The Bible tells me I am to store up treasures in heaven. It tells me there are eternal rewards for decisions I make in this life and it tells me I should desire these rewards and act accordingly. And yet sometimes I feel the desire for reward is a sign of spiritual weakness rather than strength, like that is for lesser Christians and that I should grow beyond it. I struggle with the idea that I am to be motivated to obey God in this world by the promise of reward in the next. It has always struck me as wrong, as something a little bit less than noble, that I would obey God not purely and solely out of a desire to obey him, but out of a desire to increase my eternal reward. Have you ever wondered about that?

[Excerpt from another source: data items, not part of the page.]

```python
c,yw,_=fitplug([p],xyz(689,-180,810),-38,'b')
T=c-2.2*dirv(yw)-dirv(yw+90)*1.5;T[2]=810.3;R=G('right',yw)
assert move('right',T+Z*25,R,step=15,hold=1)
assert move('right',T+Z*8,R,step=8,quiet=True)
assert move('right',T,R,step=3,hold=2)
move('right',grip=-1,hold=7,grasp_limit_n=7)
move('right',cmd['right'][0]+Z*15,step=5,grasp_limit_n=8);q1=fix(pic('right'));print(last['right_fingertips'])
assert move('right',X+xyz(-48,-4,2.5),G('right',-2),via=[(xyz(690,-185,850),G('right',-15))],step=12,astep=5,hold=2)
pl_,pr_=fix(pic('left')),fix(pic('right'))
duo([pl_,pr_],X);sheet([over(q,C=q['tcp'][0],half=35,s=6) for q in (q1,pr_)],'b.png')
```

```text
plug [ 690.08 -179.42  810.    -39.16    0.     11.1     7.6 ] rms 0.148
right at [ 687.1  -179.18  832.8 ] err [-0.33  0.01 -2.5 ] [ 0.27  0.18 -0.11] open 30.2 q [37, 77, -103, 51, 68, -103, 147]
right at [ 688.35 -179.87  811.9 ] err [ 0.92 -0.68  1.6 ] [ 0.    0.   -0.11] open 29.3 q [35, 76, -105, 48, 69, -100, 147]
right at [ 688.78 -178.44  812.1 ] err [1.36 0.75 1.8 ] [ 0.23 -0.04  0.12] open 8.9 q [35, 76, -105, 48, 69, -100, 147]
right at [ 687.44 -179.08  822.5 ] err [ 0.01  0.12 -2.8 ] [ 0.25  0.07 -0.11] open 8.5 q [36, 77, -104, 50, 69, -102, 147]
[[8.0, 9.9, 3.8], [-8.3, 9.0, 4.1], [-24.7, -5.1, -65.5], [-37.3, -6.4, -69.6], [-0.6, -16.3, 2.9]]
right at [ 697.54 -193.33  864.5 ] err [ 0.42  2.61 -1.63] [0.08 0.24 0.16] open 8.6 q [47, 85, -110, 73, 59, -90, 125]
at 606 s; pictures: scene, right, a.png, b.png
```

Is it wrong to be motivated by rewards? Somehow in my mind it seems like the reward must negate the joy or the purity of obedience, and especially when it comes to the way I handle money. Shouldn’t I want to give out of the joy of obedience? Shouldn’t I want to give simply because I love the God who commands me to give generously?
Randy Alcorn has helped me as I’ve pondered this. In his book Managing God’s Money, he refers to God granting eternal rewards for faithful obedience “the neglected key to unlocking our motivation” and digs up plenty of biblical proof that our Bible heroes were motivated by this kind of reward. He offers Hebrews 11:26 as a simple example: “He [Moses] considered the reproach of Christ greater wealth than the treasures of Egypt, for he was looking to the reward.” And, of course, we know that the Apostle Paul was also running with his eye on the prize—the crown that would last forever (1 Corinthians 9:25). Both men were doing the obedient thing on earth with a view to eternal reward.
Even Christ endured the cross “for the joy that was set before him” (Hebrews 12:2). He humbled himself knowing that he would soon be exalted. He, too, found his motivation in the eternal reward that would await him—in this case the glory of his Father as he is worshiped by a church washed and redeemed. This challenged me. If I maintain that it is wrong to be motivated by rewards, I am bringing an accusation against Christ, suggesting that he was wrongly motivated. And I bring that same accusation against Paul and Moses and others.